As I’ve written elsewhere, I love to journal. I’ve been doing so, poorly, since about 1985. As such, it has not been an uncommon thing to receive new journals at Christmas or for birthdays. It’s especially meaningful when my boys buy new journals for me. My younger son, Graeme, bought my last one. It is now full of my life; spillings of poetry, life musings and assorted literary brick-a-brack. I used a bookmark he once made for my wife that, along with his delightful pre-pubescent picture on it also contains the words “I love you Mom!” How could that not be life changing?

What follows is a typical example of what I might write in any given journal, especially a new one. And, as you shall see, there is no small irony in the sharing thereof.

“I wonder how many times I’ve had the experience of pen on paper, the brand new journal? Most notable is that both my sons have purchased new journals for me; Graeme a few years ago and now, this Christmas, mere hours ago, my older son, Calum. It is beautiful, leather bound and handmade in India (I guess, in the interest of appreciation for the thoughtfulness of my son, I’ll temporarily suspend my moral suspicion as to who may have constructed it!).

My spotty, irregular journalling discipline would be a poor picture indeed of how deeply meaningful it is for me. Yet, in spite of that fact I know so little about the art of creative chronicling one’s life journey. The greatest benefit of journalling is also its greatest challenge: slowing down long enough to consider, carefully and lovingly, one’s pilgrimage with God and others. It is one thing to write about life events. It is quite another to probe and record one’s thoughts assiduously, faithfully, prayerfully.

Even blogging, something else I enjoy immensely, is fast-paced by comparison, hampered only by the pace of my not inconsiderable typing skills. The sheer number of available words per minute on computer may in fact be counter-intuitive to the deeper interiority asked of me in writing out those same words.

What is it about our contemporary, Western mindset that demands such unsustainable productivity? Even as I write this I find myself thinking how much less efficient it is to write these words only to type them again an hour later for the benefit of my blog. Moreover, I can only surmise at the diminished capacity for memory and ongoing, dynamic interaction with my own interior life because of the ease of a ‘save’ button.

To sit quietly for long periods of time with small things, few words or simple thoughts is vanishing quickly from our cultural milieu. For our experience of time and space to provide enough interest it must be liberally peppered with constant stimuli, a veritable banquet of over-the-top sensory memorabilia. We are both products and victims of our own infantile detritus.

Anyway, I must now move on as this entry has taken much longer to write than the length of time it would take me to mindlessly watch a sit-com, fast forwarding through the commercials…

From pen to tea and back again

Fairly consistently, since about 1985, I’ve kept a journal. Well, I write in them. I write the stuff that happens to me in them, the stuff happening in and around me. It’s cathartic in one sense, having the cleansing effect of affecting a greater “soulishness” about the way I live and relate to my world. The visceral feel of pen on paper gives an immediate reminder of my mortality and the deeply sensory way God moves in us.

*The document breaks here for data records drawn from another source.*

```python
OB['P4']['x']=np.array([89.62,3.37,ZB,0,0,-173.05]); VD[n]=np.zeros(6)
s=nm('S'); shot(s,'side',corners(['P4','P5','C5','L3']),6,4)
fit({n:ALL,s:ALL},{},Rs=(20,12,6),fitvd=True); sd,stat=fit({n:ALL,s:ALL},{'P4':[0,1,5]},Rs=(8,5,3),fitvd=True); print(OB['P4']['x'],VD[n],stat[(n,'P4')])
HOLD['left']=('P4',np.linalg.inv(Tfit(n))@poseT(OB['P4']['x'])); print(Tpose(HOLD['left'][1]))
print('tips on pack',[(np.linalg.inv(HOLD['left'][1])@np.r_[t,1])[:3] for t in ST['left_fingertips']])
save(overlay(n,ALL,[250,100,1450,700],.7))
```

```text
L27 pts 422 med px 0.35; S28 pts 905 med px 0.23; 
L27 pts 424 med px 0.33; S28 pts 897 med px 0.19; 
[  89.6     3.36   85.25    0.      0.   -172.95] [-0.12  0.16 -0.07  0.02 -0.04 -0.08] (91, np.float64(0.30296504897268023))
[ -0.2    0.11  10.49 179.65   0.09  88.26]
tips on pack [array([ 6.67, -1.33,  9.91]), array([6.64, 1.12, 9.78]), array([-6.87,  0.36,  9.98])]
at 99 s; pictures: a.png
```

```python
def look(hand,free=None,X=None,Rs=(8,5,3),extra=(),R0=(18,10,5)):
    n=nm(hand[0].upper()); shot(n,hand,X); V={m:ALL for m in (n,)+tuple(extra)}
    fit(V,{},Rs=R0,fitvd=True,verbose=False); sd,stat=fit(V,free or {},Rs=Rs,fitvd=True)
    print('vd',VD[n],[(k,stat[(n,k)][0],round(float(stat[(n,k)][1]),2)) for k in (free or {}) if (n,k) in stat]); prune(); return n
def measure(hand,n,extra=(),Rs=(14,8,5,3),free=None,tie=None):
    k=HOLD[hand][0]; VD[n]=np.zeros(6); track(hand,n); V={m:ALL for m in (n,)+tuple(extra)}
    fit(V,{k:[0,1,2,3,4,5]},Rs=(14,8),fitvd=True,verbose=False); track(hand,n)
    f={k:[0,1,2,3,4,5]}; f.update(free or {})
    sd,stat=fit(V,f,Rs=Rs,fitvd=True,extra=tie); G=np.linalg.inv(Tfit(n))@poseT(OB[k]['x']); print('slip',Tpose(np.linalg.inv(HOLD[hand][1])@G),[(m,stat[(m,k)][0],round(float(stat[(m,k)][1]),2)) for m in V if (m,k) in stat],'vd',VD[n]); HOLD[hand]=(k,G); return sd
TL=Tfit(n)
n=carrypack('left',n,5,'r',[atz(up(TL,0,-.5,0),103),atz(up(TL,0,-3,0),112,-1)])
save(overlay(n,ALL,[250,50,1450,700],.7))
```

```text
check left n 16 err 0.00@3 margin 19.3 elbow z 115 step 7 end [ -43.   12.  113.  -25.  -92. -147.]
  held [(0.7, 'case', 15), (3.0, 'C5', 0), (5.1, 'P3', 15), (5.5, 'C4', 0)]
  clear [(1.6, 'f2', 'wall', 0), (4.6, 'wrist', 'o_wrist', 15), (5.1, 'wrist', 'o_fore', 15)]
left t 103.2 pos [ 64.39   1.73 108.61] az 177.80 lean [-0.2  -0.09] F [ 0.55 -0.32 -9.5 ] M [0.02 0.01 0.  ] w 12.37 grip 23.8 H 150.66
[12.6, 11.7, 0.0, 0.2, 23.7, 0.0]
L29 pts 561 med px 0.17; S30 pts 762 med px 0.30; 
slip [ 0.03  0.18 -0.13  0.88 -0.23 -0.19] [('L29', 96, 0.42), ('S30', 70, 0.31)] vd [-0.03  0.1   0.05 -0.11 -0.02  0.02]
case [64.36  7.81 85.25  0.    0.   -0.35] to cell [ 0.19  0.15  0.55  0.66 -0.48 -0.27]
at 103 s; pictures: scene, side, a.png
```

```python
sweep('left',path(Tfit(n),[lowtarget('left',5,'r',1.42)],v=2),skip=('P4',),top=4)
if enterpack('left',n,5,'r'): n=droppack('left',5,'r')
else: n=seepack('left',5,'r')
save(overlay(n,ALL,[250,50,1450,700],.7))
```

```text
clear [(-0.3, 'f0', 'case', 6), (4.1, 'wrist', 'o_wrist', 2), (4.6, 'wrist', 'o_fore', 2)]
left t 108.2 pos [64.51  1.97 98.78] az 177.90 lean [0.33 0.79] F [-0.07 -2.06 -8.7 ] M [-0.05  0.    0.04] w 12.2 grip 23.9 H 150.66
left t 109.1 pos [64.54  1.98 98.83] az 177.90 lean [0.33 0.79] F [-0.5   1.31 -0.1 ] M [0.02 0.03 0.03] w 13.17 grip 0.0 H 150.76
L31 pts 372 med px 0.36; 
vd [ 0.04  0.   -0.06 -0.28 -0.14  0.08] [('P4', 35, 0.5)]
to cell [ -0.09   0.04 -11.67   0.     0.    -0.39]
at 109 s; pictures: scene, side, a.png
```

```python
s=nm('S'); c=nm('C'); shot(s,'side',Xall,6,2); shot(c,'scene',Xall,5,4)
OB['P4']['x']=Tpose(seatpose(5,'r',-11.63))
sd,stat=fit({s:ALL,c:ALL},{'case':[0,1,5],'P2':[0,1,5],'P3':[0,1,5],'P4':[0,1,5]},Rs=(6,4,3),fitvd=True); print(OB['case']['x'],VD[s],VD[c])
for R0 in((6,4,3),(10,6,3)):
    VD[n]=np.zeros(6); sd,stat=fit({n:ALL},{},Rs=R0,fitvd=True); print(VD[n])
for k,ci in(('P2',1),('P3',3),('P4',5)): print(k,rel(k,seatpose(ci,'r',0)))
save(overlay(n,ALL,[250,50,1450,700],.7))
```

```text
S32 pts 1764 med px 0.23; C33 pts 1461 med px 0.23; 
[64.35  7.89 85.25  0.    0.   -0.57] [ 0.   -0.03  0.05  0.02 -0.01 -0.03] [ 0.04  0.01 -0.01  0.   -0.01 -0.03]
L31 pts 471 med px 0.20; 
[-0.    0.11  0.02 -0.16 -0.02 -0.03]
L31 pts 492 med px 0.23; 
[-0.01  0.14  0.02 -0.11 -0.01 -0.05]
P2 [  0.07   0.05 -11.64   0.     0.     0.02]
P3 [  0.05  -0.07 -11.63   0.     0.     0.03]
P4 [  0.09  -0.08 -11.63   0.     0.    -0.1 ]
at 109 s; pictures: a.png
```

These days, however, I do most of my “writing” on computer and my pen is rusty, dulled through inactivity. It has sat, bored and undemanding, awaiting my return to saner pastures where the literary stream of consciousness I call writing gives voice once more to the complex confines of my inner circus. It is a life that always needs the light of day to prevent it from becoming just another cavernous, uninteresting drone of pedantic inactivity. Still, it acts as worthy opponent to any temptation toward self-aggrandizement. Try reading, honestly, your journalistic exploits twenty years after the fact and one is speedily confronted with the fact that the same shit I dealt with then is pretty much the same now, only with a few added layers of sophistication. This probably makes them more insidious since it is a common reality among us all to live out our lives, more or less, as the same person from start to finish. Our dissatisfaction with this reality dwells in kahoots with God’s unending desire to find us. The result is what we commonly call spiritual formation.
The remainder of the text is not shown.